Our June Cooking Club theme was an evening focused on the cuisine of Singapore. Singapore’s food culture is a reflection of their diverse culture of Chinese, Indian, Indonesian and English. This evenings meal allowed us to explore their complex and flavorful cuisine.
One of the dishes highlighted this evening was a dessert prepared by our friends and cooking club members Robert and Heidi. They used black rice, to prepare this rich tasting rice pudding. The rice has a strong nutty flavor, and is traditionally eaten by itself, and not combined with fruits. However, the grilled pineapple served along side this black rice pudding provided a mildly sweet contrast to the natural nutty flavor of the rice.
Two methods could be used to prepare the rice. In this version the boiled method was used. To enhance the depth of flavor additional sugar and cardamom was added to the rice.
Black Sticky Rice Pudding
Recipe compliments of Robert and Heidi Butler
2 cups whole-grain black sticky rice, sweet rice or glutinous rice
2 cups, or 1 can, coconut milk
1/2 cup sugar
1 teaspoon cardamom (optional)
1/2 teaspoon salt
2 tablespoons toasted sesame seeds and/or toasted unsweetened shredded coconut (optional)
Mint leaves (optional)
Measure the rice into a bowl; run your fingers through the rice and check for any pebbles or other noticeable impurities. Rinse the rice a few times until the water clears. Cover with at least 2 inches of water and allow to soak 4 or more hours, or overnight. The grains will absorb water and grow in size.
When ready to cook, drain the rice and place in a heat-proof bowl with room enough for the rice grains to expand about a third more than its uncooked bulk. Add a small amount of boiling water, just enough to barely cover the rice grains. Place the bowl on a steamer rack and steam over medium heat about 30 to 40 minutes. If you do not have a steamer, use a large pot in which the bowl fits. Place trivet on the bottom along with 2-3 inches of water. bring to a boil. Balance the bowl with the rice on the trivet and add hot water to the rice. Cover and steam. Steaming the rice with a small volume of water will leave the top layer of grains intact, retaining a chewy texture which pops in your mouth like nuts. If you wish the rice to be softer, add more water to the rice.
While the rice is steaming, make the coconut sauce by heating the coconut milk, sugar, cardamom and salt together in a saucepan.

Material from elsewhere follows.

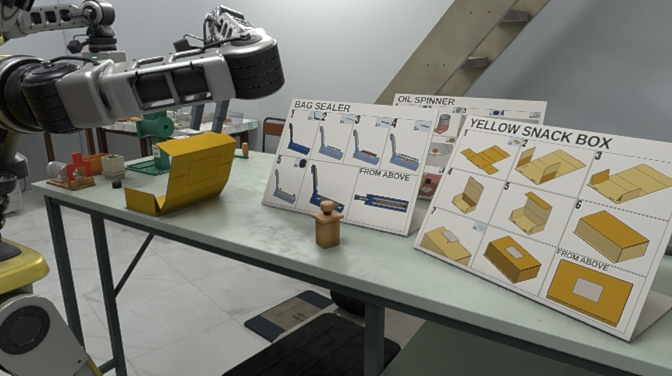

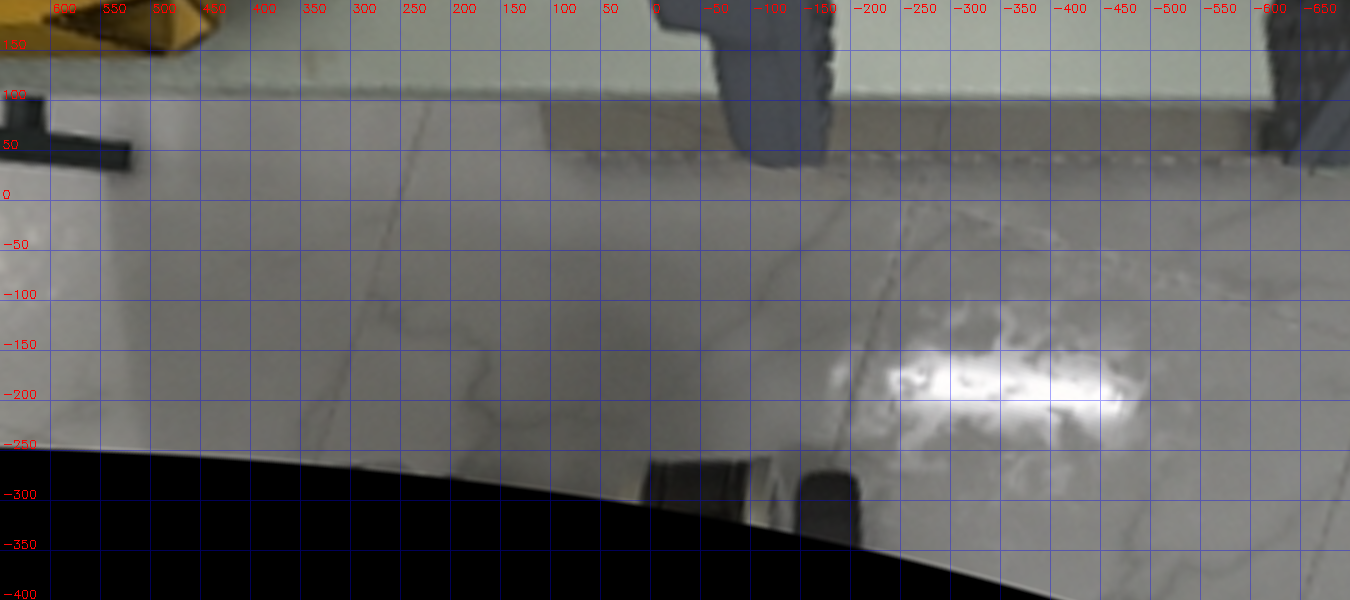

Stir to dissolve the sugar and salt and blend the sauce until smooth. Keep warm.
When the rice is cooked and while still hot, add about half of the sauce or enough to throughly coat the rice. Stir and mix well. The rice should be wet but not swimming in sauce. Let stand 15-20 minutes to allow for flavorings to be absorbed. Reserve the remaining sauce for spooning over the rice before serving.

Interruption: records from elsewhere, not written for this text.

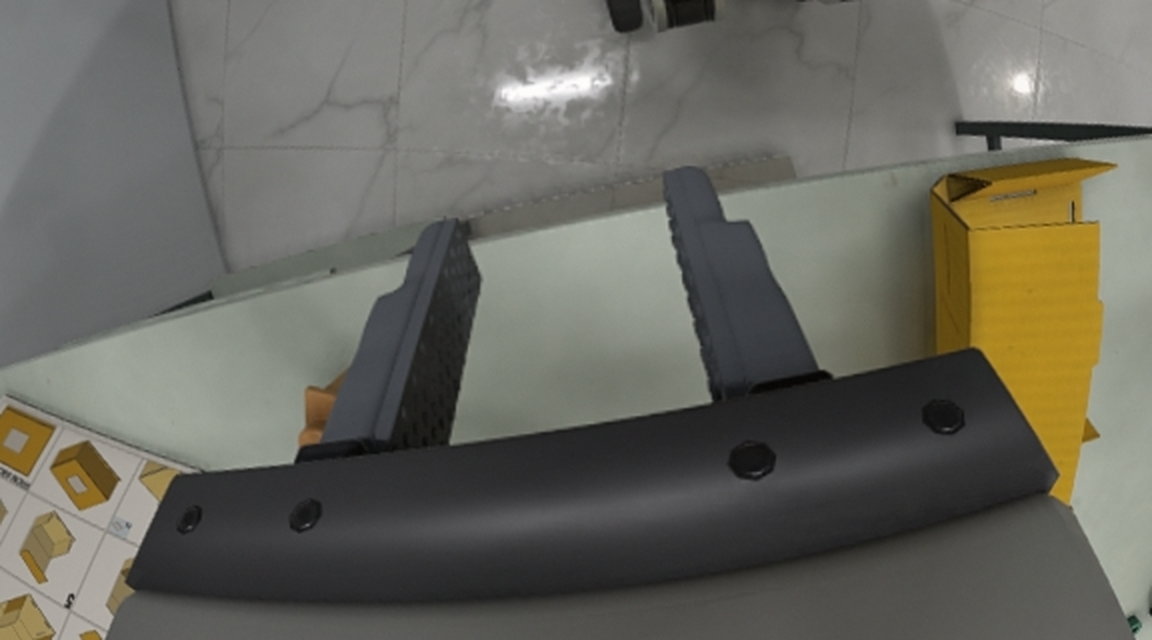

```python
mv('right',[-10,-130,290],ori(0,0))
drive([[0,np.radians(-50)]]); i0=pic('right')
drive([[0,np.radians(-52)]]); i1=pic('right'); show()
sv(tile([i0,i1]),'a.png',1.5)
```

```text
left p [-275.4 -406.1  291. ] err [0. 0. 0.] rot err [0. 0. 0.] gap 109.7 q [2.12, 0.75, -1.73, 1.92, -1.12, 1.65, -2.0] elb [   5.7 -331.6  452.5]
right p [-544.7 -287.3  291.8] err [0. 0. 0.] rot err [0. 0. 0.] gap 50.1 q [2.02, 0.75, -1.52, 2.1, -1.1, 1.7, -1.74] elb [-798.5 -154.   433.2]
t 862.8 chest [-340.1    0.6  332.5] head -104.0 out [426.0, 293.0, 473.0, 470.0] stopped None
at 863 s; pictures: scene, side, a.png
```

For a wetter pudding like texture, the rice may alternatively be cooked by boiling, the same way as you would regular rice. Use 2-1/2 to 3 cups water to each cup of rice. Bring to a boil. Reduce heat to simmer and cook partially covered until the grains are cooked and surrounded by a thick sauce, stirring occasionally to prevent sticking and burning. Add sugar to sweeten to your liking. Stir well, cover and place on the lowest heat setting for another 5-10 minutes. Make the sauce less sweet but more salty for contrast with the already sweetened rice. When ready to serve, dish the rice into individual serving bowls. Serve warm or at room temperature.